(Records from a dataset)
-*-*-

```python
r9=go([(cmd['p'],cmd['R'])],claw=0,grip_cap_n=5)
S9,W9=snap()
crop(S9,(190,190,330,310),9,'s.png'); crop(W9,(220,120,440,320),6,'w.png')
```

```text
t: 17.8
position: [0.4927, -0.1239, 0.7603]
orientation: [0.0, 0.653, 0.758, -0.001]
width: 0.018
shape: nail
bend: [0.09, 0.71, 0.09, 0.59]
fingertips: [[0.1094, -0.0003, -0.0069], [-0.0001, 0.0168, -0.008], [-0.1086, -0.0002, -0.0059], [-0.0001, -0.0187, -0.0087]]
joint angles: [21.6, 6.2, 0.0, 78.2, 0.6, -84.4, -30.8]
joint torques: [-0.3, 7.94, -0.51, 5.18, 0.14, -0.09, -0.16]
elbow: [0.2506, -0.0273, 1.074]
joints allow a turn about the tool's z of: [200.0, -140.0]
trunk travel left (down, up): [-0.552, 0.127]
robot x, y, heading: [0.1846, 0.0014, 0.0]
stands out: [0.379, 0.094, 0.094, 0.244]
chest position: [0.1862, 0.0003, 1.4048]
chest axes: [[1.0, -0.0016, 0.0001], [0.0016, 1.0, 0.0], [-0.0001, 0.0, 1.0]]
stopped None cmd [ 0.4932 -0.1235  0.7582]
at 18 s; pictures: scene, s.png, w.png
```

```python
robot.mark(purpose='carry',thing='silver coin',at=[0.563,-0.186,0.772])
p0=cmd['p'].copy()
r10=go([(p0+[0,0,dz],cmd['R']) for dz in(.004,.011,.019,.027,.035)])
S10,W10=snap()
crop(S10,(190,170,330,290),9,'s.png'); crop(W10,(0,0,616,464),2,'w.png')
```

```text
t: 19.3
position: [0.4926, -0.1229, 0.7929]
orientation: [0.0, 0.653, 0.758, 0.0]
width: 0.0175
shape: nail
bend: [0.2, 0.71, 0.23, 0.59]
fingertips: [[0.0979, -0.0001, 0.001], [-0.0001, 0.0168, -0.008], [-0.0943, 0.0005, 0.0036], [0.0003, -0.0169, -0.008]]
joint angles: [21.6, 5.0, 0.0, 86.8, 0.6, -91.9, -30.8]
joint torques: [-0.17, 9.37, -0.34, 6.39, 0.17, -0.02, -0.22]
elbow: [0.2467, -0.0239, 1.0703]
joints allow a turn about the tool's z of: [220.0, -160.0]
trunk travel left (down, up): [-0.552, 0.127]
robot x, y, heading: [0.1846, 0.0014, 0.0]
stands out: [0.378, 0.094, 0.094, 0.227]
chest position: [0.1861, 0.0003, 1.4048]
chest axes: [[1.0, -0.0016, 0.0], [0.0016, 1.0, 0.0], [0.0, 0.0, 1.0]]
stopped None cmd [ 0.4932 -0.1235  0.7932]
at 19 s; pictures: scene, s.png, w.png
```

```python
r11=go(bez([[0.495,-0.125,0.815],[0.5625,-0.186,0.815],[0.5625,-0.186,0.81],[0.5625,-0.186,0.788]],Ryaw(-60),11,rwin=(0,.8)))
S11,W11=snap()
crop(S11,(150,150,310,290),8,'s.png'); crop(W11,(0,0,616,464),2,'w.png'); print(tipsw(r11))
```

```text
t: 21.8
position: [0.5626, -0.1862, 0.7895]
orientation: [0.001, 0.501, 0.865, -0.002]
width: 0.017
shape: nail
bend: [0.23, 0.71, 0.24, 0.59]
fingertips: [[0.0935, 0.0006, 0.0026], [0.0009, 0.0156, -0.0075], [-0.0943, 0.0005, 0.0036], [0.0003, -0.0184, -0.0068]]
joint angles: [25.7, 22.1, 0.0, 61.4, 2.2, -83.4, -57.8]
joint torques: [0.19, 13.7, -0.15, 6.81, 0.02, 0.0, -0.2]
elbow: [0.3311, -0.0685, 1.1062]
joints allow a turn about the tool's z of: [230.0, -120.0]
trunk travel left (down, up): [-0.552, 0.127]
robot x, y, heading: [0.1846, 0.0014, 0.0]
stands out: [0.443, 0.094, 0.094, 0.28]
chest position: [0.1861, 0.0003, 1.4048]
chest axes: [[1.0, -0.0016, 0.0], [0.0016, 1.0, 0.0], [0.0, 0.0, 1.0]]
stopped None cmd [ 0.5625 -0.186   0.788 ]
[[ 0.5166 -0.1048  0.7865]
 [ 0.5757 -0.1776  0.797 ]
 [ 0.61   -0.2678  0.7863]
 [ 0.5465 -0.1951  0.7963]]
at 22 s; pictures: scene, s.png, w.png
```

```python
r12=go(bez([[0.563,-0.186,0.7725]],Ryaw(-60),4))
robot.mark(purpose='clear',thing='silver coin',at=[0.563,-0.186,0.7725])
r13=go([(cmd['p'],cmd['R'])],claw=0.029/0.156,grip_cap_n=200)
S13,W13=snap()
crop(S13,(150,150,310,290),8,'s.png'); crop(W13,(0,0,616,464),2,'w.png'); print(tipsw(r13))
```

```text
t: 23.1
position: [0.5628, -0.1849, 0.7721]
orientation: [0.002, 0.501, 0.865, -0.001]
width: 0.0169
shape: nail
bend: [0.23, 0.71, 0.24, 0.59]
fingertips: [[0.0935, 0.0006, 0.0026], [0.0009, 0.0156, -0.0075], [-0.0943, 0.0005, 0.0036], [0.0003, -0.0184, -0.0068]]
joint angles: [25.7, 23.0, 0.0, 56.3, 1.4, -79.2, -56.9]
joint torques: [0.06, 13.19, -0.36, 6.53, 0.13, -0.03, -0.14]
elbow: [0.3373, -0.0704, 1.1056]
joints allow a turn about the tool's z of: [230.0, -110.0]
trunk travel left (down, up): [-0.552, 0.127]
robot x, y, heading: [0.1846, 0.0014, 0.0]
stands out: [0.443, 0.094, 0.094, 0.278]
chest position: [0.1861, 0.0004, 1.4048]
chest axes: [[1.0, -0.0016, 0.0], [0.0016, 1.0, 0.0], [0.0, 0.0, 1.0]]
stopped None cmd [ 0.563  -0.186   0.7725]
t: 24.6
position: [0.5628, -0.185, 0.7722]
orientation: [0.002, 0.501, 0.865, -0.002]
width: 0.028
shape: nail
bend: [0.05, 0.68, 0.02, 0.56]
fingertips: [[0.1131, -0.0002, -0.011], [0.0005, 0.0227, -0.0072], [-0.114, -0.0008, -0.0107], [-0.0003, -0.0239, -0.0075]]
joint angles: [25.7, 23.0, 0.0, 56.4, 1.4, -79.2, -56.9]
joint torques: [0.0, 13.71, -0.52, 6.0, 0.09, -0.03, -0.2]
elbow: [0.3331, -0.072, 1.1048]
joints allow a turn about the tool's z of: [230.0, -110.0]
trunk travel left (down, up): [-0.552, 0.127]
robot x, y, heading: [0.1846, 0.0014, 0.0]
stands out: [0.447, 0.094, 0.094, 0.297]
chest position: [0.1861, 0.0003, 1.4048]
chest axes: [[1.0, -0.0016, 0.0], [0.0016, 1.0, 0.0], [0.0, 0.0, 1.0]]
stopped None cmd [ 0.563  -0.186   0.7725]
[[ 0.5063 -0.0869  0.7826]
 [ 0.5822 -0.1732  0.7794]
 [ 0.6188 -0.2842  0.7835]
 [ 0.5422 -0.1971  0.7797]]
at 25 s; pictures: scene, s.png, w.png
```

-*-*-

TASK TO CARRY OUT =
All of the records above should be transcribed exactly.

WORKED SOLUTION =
```python
r9=go([(cmd['p'],cmd['R'])],claw=0,grip_cap_n=5)
S9,W9=snap()
crop(S9,(190,190,330,310),9,'s.png'); crop(W9,(220,120,440,320),6,'w.png')
```

```text
t: 17.8
position: [0.4927, -0.1239, 0.7603]
orientation: [0.0, 0.653, 0.758, -0.001]
width: 0.018
shape: nail
bend: [0.09, 0.71, 0.09, 0.59]
fingertips: [[0.1094, -0.0003, -0.0069], [-0.0001, 0.0168, -0.008], [-0.1086, -0.0002, -0.0059], [-0.0001, -0.0187, -0.0087]]
joint angles: [21.6, 6.2, 0.0, 78.2, 0.6, -84.4, -30.8]
joint torques: [-0.3, 7.94, -0.51, 5.18, 0.14, -0.09, -0.16]
elbow: [0.2506, -0.0273, 1.074]
joints allow a turn about the tool's z of: [200.0, -140.0]
trunk travel left (down, up): [-0.552, 0.127]
robot x, y, heading: [0.1846, 0.0014, 0.0]
stands out: [0.379, 0.094, 0.094, 0.244]
chest position: [0.1862, 0.0003, 1.4048]
chest axes: [[1.0, -0.0016, 0.0001], [0.0016, 1.0, 0.0], [-0.0001, 0.0, 1.0]]
stopped None cmd [ 0.4932 -0.1235  0.7582]
at 18 s; pictures: scene, s.png, w.png
```

```python
robot.mark(purpose='carry',thing='silver coin',at=[0.563,-0.186,0.772])
p0=cmd['p'].copy()
r10=go([(p0+[0,0,dz],cmd['R']) for dz in(.004,.011,.019,.027,.035)])
S10,W10=snap()
crop(S10,(190,170,330,290),9,'s.png'); crop(W10,(0,0,616,464),2,'w.png')
```

```text
t: 19.3
position: [0.4926, -0.1229, 0.7929]
orientation: [0.0, 0.653, 0.758, 0.0]
width: 0.0175
shape: nail
bend: [0.2, 0.71, 0.23, 0.59]
fingertips: [[0.0979, -0.0001, 0.001], [-0.0001, 0.0168, -0.008], [-0.0943, 0.0005, 0.0036], [0.0003, -0.0169, -0.008]]
joint angles: [21.6, 5.0, 0.0, 86.8, 0.6, -91.9, -30.8]
joint torques: [-0.17, 9.37, -0.34, 6.39, 0.17, -0.02, -0.22]
elbow: [0.2467, -0.0239, 1.0703]
joints allow a turn about the tool's z of: [220.0, -160.0]
trunk travel left (down, up): [-0.552, 0.127]
robot x, y, heading: [0.1846, 0.0014, 0.0]
stands out: [0.378, 0.094, 0.094, 0.227]
chest position: [0.1861, 0.0003, 1.4048]
chest axes: [[1.0, -0.0016, 0.0], [0.0016, 1.0, 0.0], [0.0, 0.0, 1.0]]
stopped None cmd [ 0.4932 -0.1235  0.7932]
at 19 s; pictures: scene, s.png, w.png
```

```python
r11=go(bez([[0.495,-0.125,0.815],[0.5625,-0.186,0.815],[0.5625,-0.186,0.81],[0.5625,-0.186,0.788]],Ryaw(-60),11,rwin=(0,.8)))
S11,W11=snap()
crop(S11,(150,150,310,290),8,'s.png'); crop(W11,(0,0,616,464),2,'w.png'); print(tipsw(r11))
```

```text
t: 21.8
position: [0.5626, -0.1862, 0.7895]
orientation: [0.001, 0.501, 0.865, -0.002]
width: 0.017
shape: nail
bend: [0.23, 0.71, 0.24, 0.59]
fingertips: [[0.0935, 0.0006, 0.0026], [0.0009, 0.0156, -0.0075], [-0.0943, 0.0005, 0.0036], [0.0003, -0.0184, -0.0068]]
joint angles: [25.7, 22.1, 0.0, 61.4, 2.2, -83.4, -57.8]
joint torques: [0.19, 13.7, -0.15, 6.81, 0.02, 0.0, -0.2]
elbow: [0.3311, -0.0685, 1.1062]
joints allow a turn about the tool's z of: [230.0, -120.0]
trunk travel left (down, up): [-0.552, 0.127]
robot x, y, heading: [0.1846, 0.0014, 0.0]
stands out: [0.443, 0.094, 0.094, 0.28]
chest position: [0.1861, 0.0003, 1.4048]
chest axes: [[1.0, -0.0016, 0.0], [0.0016, 1.0, 0.0], [0.0, 0.0, 1.0]]
stopped None cmd [ 0.5625 -0.186   0.788 ]
[[ 0.5166 -0.1048  0.7865]
 [ 0.5757 -0.1776  0.797 ]
 [ 0.61   -0.2678  0.7863]
 [ 0.5465 -0.1951  0.7963]]
at 22 s; pictures: scene, s.png, w.png
```

```python
r12=go(bez([[0.563,-0.186,0.7725]],Ryaw(-60),4))
robot.mark(purpose='clear',thing='silver coin',at=[0.563,-0.186,0.7725])
r13=go([(cmd['p'],cmd['R'])],claw=0.029/0.156,grip_cap_n=200)
S13,W13=snap()
crop(S13,(150,150,310,290),8,'s.png'); crop(W13,(0,0,616,464),2,'w.png'); print(tipsw(r13))
```

```text
t: 23.1
position: [0.5628, -0.1849, 0.7721]
orientation: [0.002, 0.501, 0.865, -0.001]
width: 0.0169
shape: nail
bend: [0.23, 0.71, 0.24, 0.59]
fingertips: [[0.0935, 0.0006, 0.0026], [0.0009, 0.0156, -0.0075], [-0.0943, 0.0005, 0.0036], [0.0003, -0.0184, -0.0068]]
joint angles: [25.7, 23.0, 0.0, 56.3, 1.4, -79.2, -56.9]
joint torques: [0.06, 13.19, -0.36, 6.53, 0.13, -0.03, -0.14]
elbow: [0.3373, -0.0704, 1.1056]
joints allow a turn about the tool's z of: [230.0, -110.0]
trunk travel left (down, up): [-0.552, 0.127]
robot x, y, heading: [0.1846, 0.0014, 0.0]
stands out: [0.443, 0.094, 0.094, 0.278]
chest position: [0.1861, 0.0004, 1.4048]
chest axes: [[1.0, -0.0016, 0.0], [0.0016, 1.0, 0.0], [0.0, 0.0, 1.0]]
stopped None cmd [ 0.563  -0.186   0.7725]
t: 24.6
position: [0.5628, -0.185, 0.7722]
orientation: [0.002, 0.501, 0.865, -0.002]
width: 0.028
shape: nail
bend: [0.05, 0.68, 0.02, 0.56]
fingertips: [[0.1131, -0.0002, -0.011], [0.0005, 0.0227, -0.0072], [-0.114, -0.0008, -0.0107], [-0.0003, -0.0239, -0.0075]]
joint angles: [25.7, 23.0, 0.0, 56.4, 1.4, -79.2, -56.9]
joint torques: [0.0, 13.71, -0.52, 6.0, 0.09, -0.03, -0.2]
elbow: [0.3331, -0.072, 1.1048]
joints allow a turn about the tool's z of: [230.0, -110.0]
trunk travel left (down, up): [-0.552, 0.127]
robot x, y, heading: [0.1846, 0.0014, 0.0]
stands out: [0.447, 0.094, 0.094, 0.297]
chest position: [0.1861, 0.0003, 1.4048]
chest axes: [[1.0, -0.0016, 0.0], [0.0016, 1.0, 0.0], [0.0, 0.0, 1.0]]
stopped None cmd [ 0.563  -0.186   0.7725]
[[ 0.5063 -0.0869  0.7826]
 [ 0.5822 -0.1732  0.7794]
 [ 0.6188 -0.2842  0.7835]
 [ 0.5422 -0.1971  0.7797]]
at 25 s; pictures: scene, s.png, w.png
```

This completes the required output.